Präsident Philipp Studhalter erklärt, wieso der FCL-Rasen nun doch so schnell kommt:

 

Zum ersten Ernstkampf auf dem neuen Grün kommt es am 20. Oktober im Heimspiel gegen den FC Thun – zuvor warten auswärts YB und die Nati-Pause. Präsident Philipp Studhalter freut sich nicht nur für die eigene Mannschaft. Sondern auch, dass Luzern als Gastgeber beim Spiel der Schweizer Nationalmannschaft gegen Belgien im November ein Vorzeigespielfeld präsentieren kann – und sich nicht allfällig kritische Kommentare der internationalen Stars anhören muss. «Auch die Nati ist froh, wenn wir nicht nur einen technisch guten, sondern auch einen visuell schönen Rasen haben.»

«Innert acht Monaten den Rasen zweimal zu entfernen, wäre finanzieller Wahnsinn.»

Philipp Studhalter, Präsident FCL

Stadionmanager Daniel Böbner hielt am Montag indes nochmals fest, dass der Zustand dem Alter des Teppichs geschuldet ist – seit der Stadioneröffnung 2011 kickt der FCL auf demselben Spielfeld. «Betreffend Pflege kann man niemandem einen Vorwurf machen», sagte Böbner. Der Unterhalt durch die Stadtgärtnerei sei einwandfrei gewesen, letztlich handle es sich um ein Naturprodukt, das im Alter gewisse Risiken mit sich bringe.

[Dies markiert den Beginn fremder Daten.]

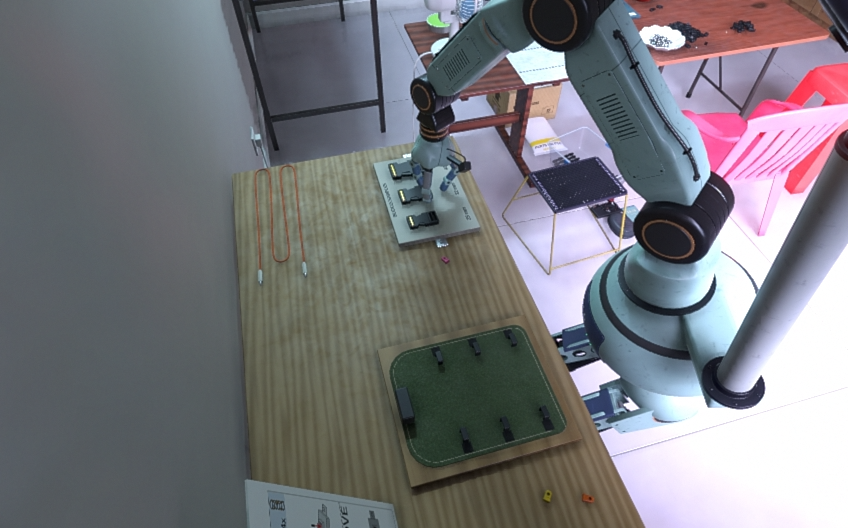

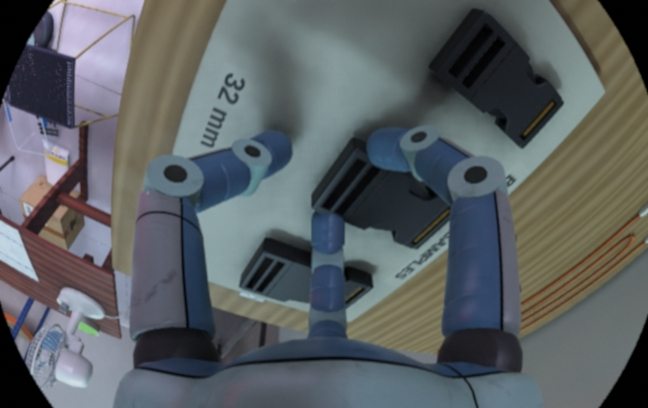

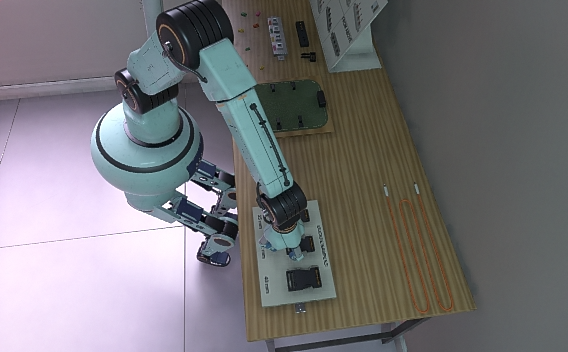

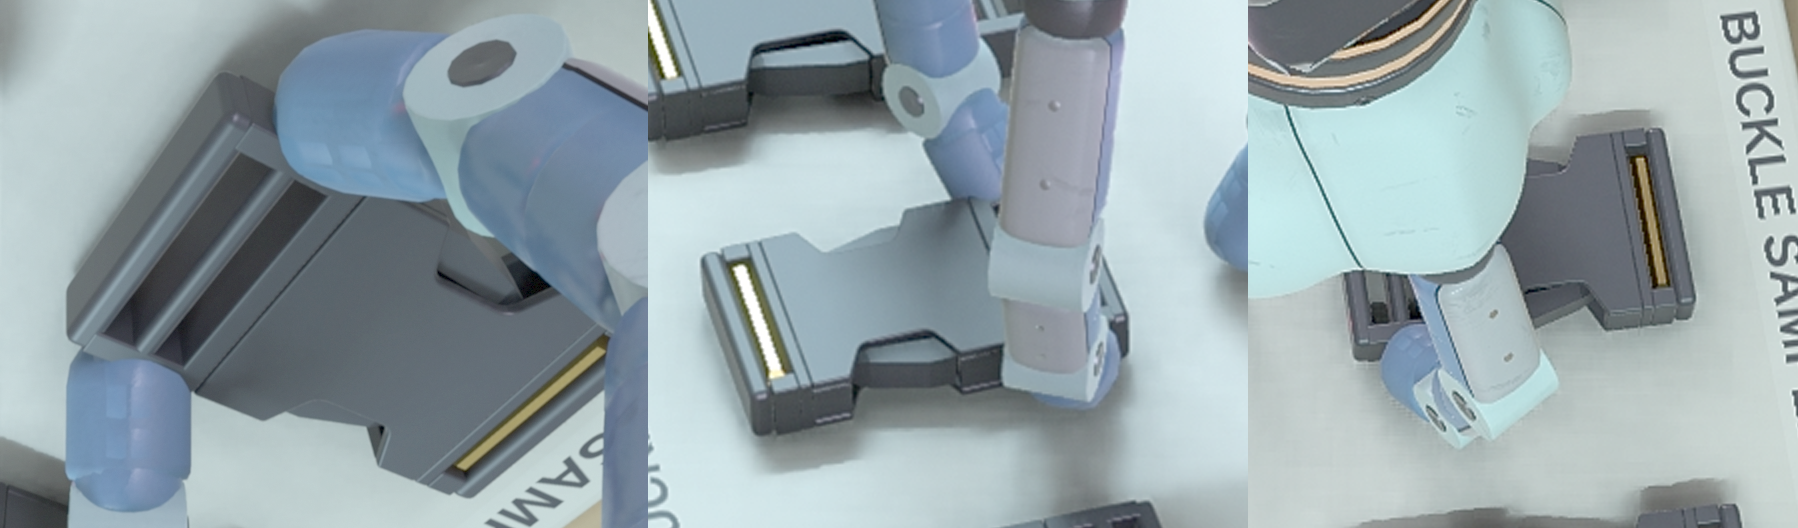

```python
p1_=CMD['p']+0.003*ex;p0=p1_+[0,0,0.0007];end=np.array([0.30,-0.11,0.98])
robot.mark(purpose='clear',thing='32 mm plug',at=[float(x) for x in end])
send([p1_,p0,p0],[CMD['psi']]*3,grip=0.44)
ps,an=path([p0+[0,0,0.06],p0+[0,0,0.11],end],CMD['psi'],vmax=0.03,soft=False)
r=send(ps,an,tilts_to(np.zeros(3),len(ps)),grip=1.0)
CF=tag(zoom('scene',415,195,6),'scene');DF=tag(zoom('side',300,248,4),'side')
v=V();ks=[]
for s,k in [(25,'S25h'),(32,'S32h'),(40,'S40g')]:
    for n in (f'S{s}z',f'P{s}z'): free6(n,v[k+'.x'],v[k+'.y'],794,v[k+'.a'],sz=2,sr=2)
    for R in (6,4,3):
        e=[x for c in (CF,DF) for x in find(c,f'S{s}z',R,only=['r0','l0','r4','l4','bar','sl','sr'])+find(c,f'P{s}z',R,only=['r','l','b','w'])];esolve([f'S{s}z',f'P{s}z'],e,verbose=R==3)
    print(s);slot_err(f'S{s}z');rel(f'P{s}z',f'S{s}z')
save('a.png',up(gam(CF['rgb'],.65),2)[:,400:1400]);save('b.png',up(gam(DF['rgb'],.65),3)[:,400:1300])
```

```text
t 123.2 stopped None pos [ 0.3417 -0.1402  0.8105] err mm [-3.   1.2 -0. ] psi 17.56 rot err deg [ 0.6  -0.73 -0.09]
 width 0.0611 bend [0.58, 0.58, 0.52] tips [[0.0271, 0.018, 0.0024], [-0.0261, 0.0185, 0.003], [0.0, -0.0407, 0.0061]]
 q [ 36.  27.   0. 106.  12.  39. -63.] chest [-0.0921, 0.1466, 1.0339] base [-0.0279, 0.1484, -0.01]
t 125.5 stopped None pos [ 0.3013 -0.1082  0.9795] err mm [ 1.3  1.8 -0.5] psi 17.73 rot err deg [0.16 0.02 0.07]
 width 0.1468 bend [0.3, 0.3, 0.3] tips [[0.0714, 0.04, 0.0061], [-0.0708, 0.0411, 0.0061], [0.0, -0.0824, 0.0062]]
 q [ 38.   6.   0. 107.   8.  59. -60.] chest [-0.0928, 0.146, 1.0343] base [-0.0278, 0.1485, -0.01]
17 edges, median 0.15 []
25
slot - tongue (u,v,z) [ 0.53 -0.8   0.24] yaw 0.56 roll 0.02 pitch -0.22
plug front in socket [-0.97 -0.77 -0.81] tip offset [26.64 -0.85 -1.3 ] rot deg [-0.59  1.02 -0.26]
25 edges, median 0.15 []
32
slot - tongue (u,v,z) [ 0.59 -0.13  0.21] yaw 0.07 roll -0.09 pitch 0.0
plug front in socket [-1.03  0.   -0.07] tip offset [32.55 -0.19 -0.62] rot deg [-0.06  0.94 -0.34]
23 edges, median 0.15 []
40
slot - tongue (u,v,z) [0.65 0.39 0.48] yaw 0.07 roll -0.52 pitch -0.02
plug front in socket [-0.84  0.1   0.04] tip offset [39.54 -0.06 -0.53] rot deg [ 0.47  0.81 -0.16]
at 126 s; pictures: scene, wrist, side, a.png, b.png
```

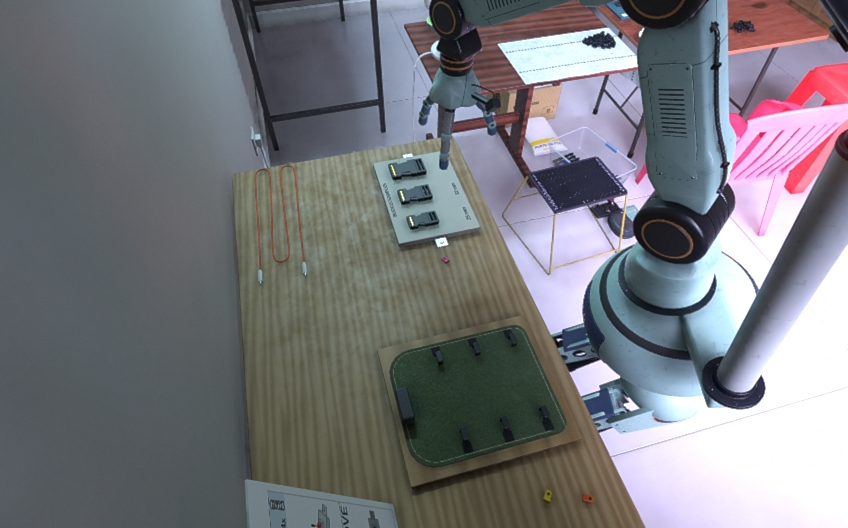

Der neue Rasen hat zudem Folgen für die geplante Sanierung. Weil sich der Untergrund absenkt, wollte der FCL nächsten Sommer die entsprechenden Arbeiten aufgleisen. Doch dafür müsste man den Rasen entfernen. «Innert acht Monaten den Rasen zweimal zu entfernen, wäre finanzieller Wahnsinn», sagt Präsident Studhalter. Deshalb beabsichtigt der FCL, die Sanierung um ein Jahr – auf Sommer 2020 – zu verschieben.

Vittorio Rossi vom Restaurant Schützenhaus auf der Allmend will die Nachbarschaft zum FCL pflegen.

Vittorio Rossi vom Restaurant Schützenhaus auf der Allmend will die Nachbarschaft zum FCL pflegen.